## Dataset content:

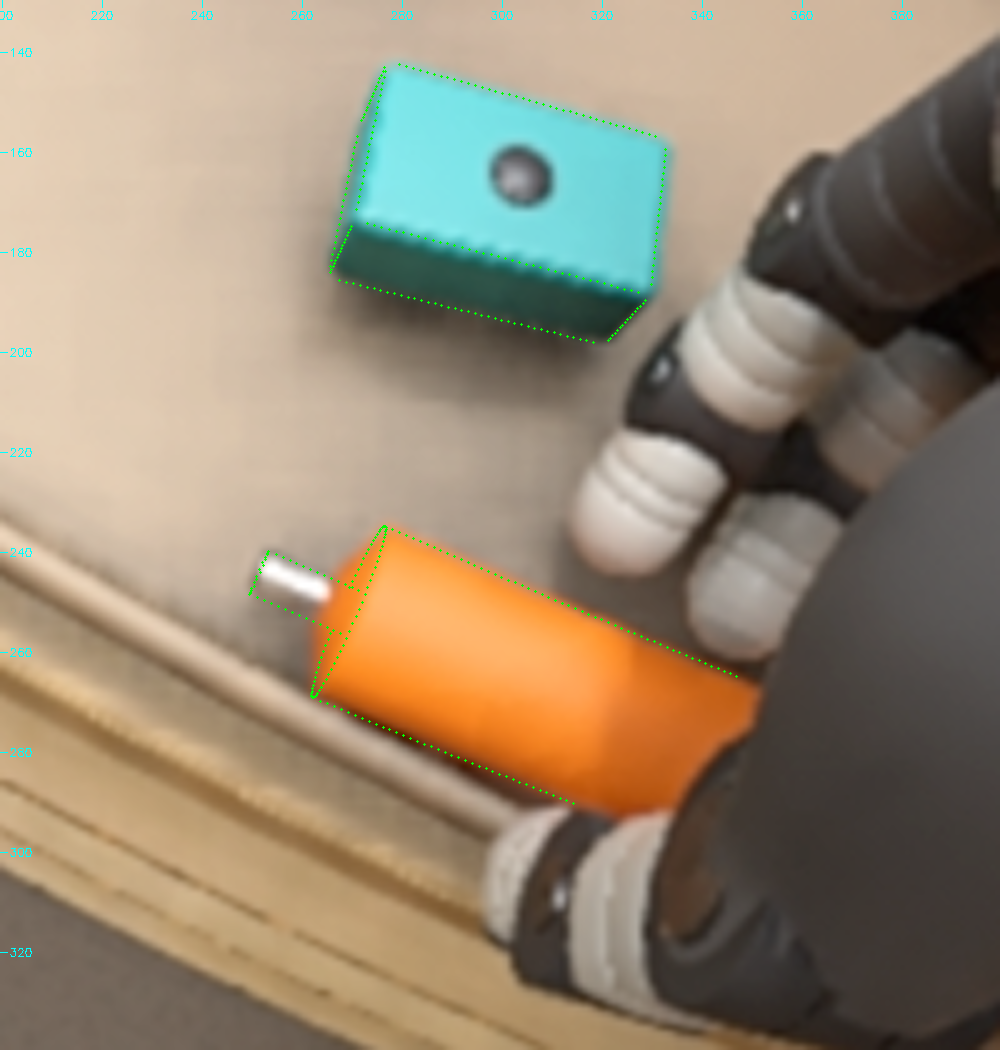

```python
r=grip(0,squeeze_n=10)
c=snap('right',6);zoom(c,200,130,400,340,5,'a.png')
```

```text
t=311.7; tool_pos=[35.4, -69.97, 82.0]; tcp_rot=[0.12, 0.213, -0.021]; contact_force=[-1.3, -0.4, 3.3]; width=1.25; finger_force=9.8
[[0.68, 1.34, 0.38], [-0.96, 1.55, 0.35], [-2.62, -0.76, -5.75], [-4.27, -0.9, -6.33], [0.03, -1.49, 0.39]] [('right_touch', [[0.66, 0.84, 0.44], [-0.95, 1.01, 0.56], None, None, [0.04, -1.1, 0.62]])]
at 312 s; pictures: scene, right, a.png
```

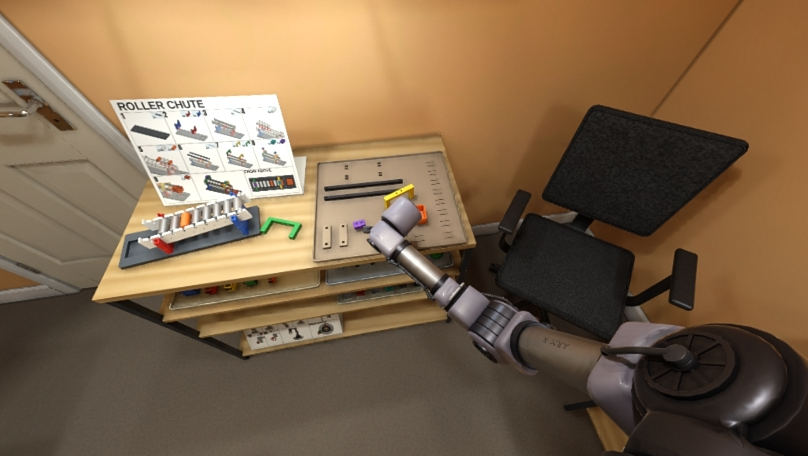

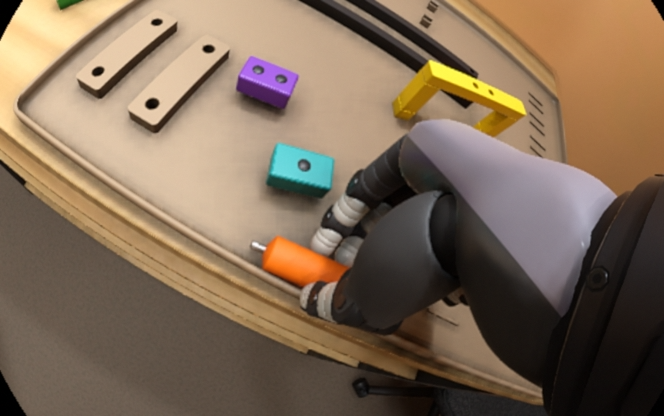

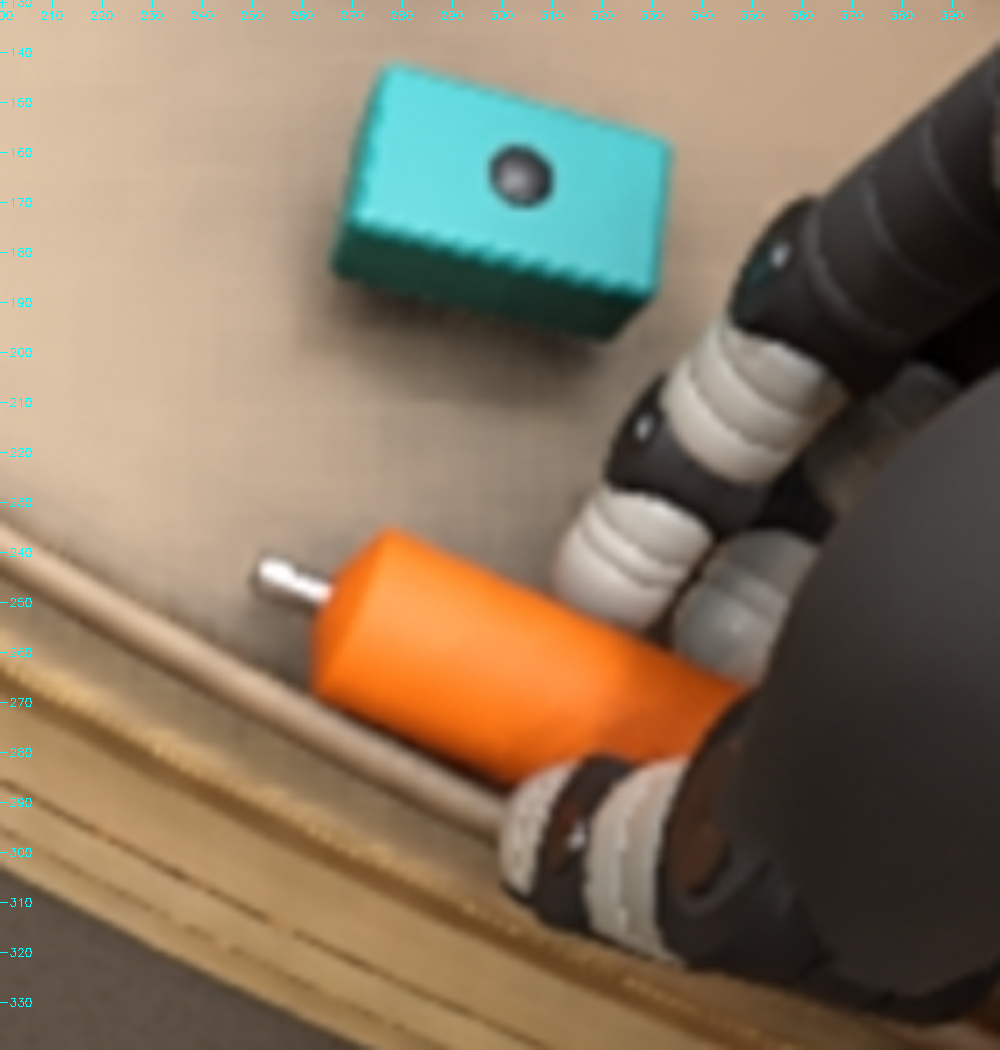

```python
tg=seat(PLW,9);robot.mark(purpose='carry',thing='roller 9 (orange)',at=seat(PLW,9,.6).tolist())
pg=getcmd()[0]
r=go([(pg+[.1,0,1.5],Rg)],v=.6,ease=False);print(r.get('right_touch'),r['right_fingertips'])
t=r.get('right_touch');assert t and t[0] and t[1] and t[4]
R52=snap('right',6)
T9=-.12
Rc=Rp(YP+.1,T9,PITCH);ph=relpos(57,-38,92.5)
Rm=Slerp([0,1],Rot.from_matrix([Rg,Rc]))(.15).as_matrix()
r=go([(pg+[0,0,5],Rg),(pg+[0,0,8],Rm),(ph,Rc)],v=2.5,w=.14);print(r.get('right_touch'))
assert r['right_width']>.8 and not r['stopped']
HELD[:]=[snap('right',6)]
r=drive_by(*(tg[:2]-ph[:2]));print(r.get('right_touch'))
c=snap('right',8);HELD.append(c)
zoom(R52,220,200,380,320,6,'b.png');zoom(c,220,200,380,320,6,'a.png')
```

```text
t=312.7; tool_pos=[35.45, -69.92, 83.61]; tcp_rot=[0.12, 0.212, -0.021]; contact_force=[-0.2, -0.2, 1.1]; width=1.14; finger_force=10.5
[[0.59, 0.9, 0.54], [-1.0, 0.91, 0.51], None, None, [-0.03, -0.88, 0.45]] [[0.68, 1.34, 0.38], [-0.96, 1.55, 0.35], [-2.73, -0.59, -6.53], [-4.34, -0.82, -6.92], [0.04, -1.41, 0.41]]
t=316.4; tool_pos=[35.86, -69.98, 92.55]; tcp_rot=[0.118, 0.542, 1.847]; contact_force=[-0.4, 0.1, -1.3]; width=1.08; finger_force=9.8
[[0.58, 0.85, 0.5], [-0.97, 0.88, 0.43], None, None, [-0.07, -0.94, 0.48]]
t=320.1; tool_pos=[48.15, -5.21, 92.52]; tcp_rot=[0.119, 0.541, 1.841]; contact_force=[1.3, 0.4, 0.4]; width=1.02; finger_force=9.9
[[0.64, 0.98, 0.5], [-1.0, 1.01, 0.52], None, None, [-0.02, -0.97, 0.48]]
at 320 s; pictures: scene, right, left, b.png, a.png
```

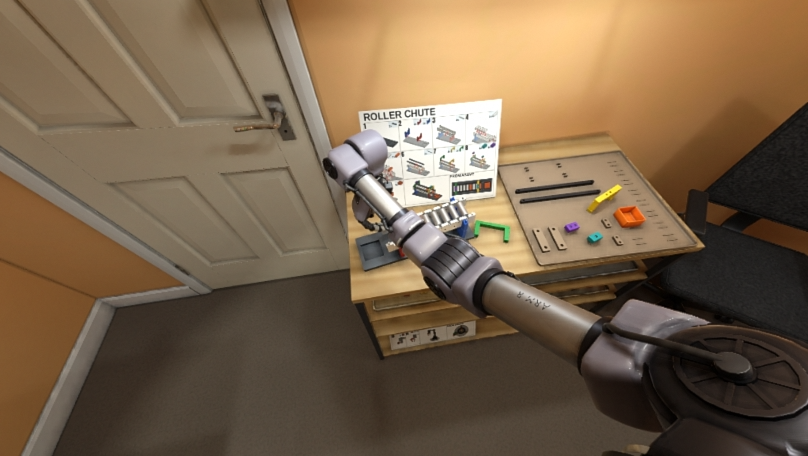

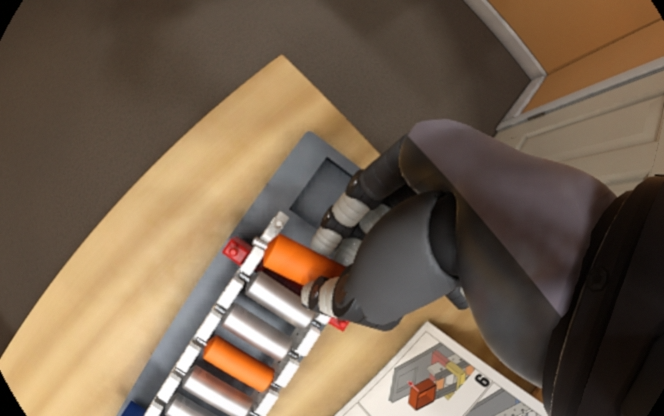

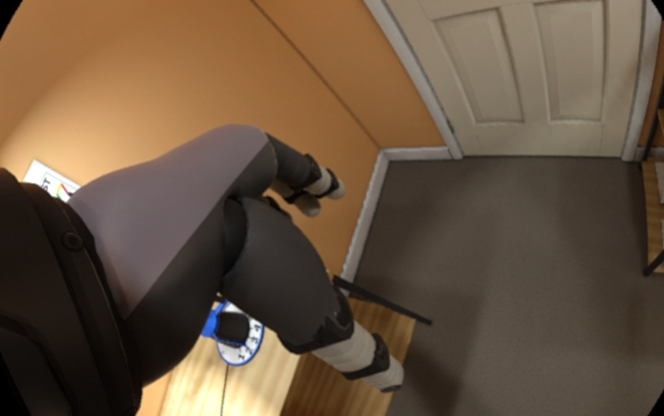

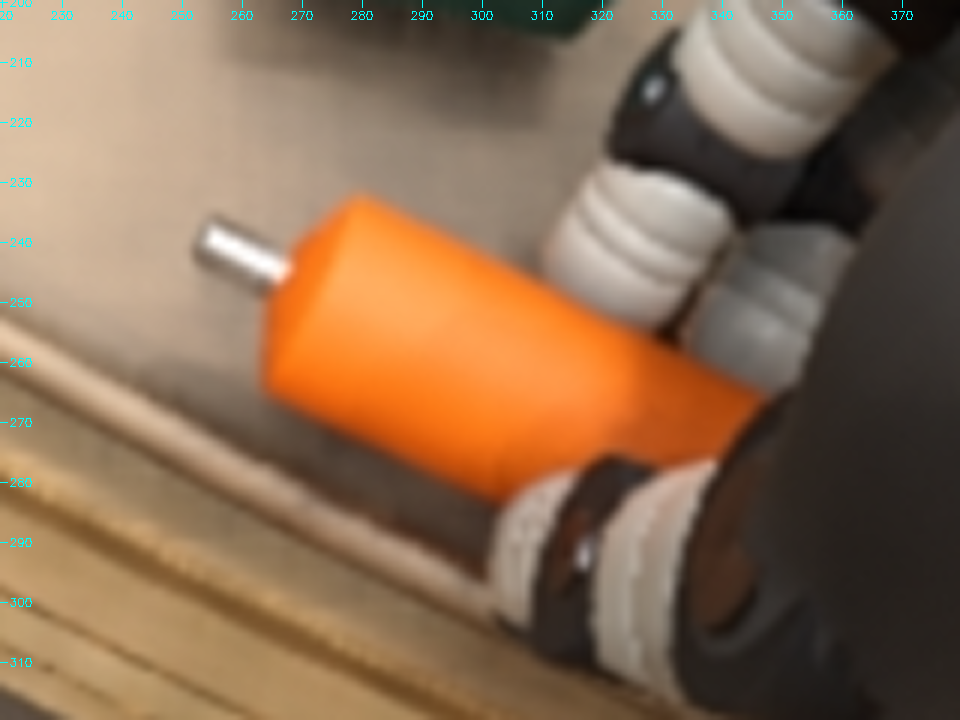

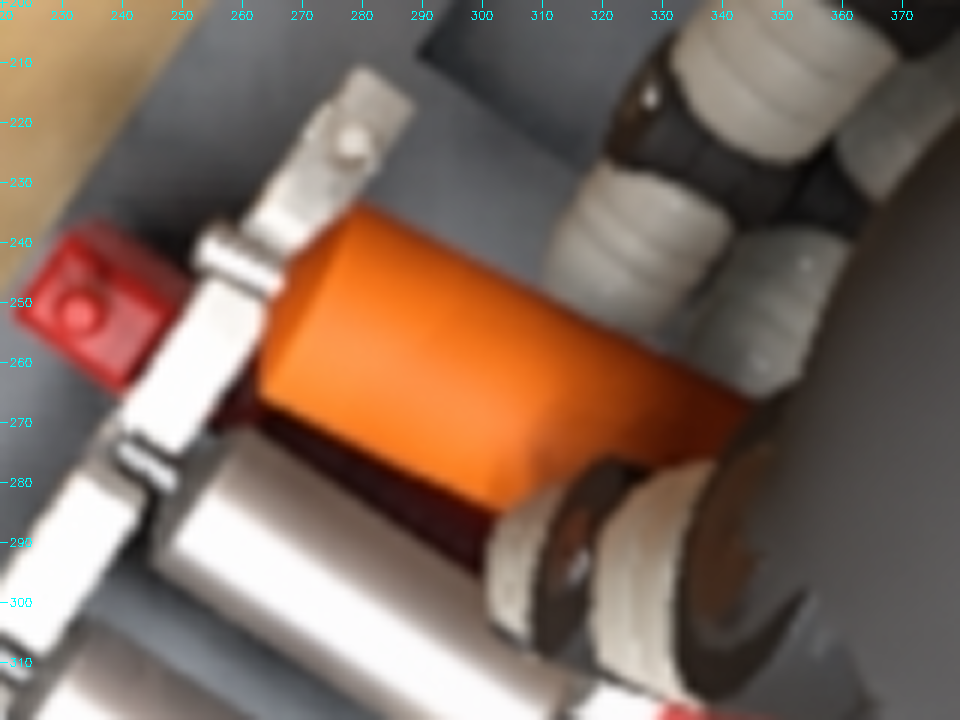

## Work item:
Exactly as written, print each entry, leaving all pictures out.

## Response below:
```python
r=grip(0,squeeze_n=10)
c=snap('right',6);zoom(c,200,130,400,340,5,'a.png')
```

```text
t=311.7; tool_pos=[35.4, -69.97, 82.0]; tcp_rot=[0.12, 0.213, -0.021]; contact_force=[-1.3, -0.4, 3.3]; width=1.25; finger_force=9.8
[[0.68, 1.34, 0.38], [-0.96, 1.55, 0.35], [-2.62, -0.76, -5.75], [-4.27, -0.9, -6.33], [0.03, -1.49, 0.39]] [('right_touch', [[0.66, 0.84, 0.44], [-0.95, 1.01, 0.56], None, None, [0.04, -1.1, 0.62]])]
at 312 s; pictures: scene, right, a.png
```




```python
tg=seat(PLW,9);robot.mark(purpose='carry',thing='roller 9 (orange)',at=seat(PLW,9,.6).tolist())
pg=getcmd()[0]
r=go([(pg+[.1,0,1.5],Rg)],v=.6,ease=False);print(r.get('right_touch'),r['right_fingertips'])
t=r.get('right_touch');assert t and t[0] and t[1] and t[4]
R52=snap('right',6)
T9=-.12
Rc=Rp(YP+.1,T9,PITCH);ph=relpos(57,-38,92.5)
Rm=Slerp([0,1],Rot.from_matrix([Rg,Rc]))(.15).as_matrix()
r=go([(pg+[0,0,5],Rg),(pg+[0,0,8],Rm),(ph,Rc)],v=2.5,w=.14);print(r.get('right_touch'))
assert r['right_width']>.8 and not r['stopped']
HELD[:]=[snap('right',6)]
r=drive_by(*(tg[:2]-ph[:2]));print(r.get('right_touch'))
c=snap('right',8);HELD.append(c)
zoom(R52,220,200,380,320,6,'b.png');zoom(c,220,200,380,320,6,'a.png')
```

```text
t=312.7; tool_pos=[35.45, -69.92, 83.61]; tcp_rot=[0.12, 0.212, -0.021]; contact_force=[-0.2, -0.2, 1.1]; width=1.14; finger_force=10.5
[[0.59, 0.9, 0.54], [-1.0, 0.91, 0.51], None, None, [-0.03, -0.88, 0.45]] [[0.68, 1.34, 0.38], [-0.96, 1.55, 0.35], [-2.73, -0.59, -6.53], [-4.34, -0.82, -6.92], [0.04, -1.41, 0.41]]
t=316.4; tool_pos=[35.86, -69.98, 92.55]; tcp_rot=[0.118, 0.542, 1.847]; contact_force=[-0.4, 0.1, -1.3]; width=1.08; finger_force=9.8
[[0.58, 0.85, 0.5], [-0.97, 0.88, 0.43], None, None, [-0.07, -0.94, 0.48]]
t=320.1; tool_pos=[48.15, -5.21, 92.52]; tcp_rot=[0.119, 0.541, 1.841]; contact_force=[1.3, 0.4, 0.4]; width=1.02; finger_force=9.9
[[0.64, 0.98, 0.5], [-1.0, 1.01, 0.52], None, None, [-0.02, -0.97, 0.48]]
at 320 s; pictures: scene, right, left, b.png, a.png
```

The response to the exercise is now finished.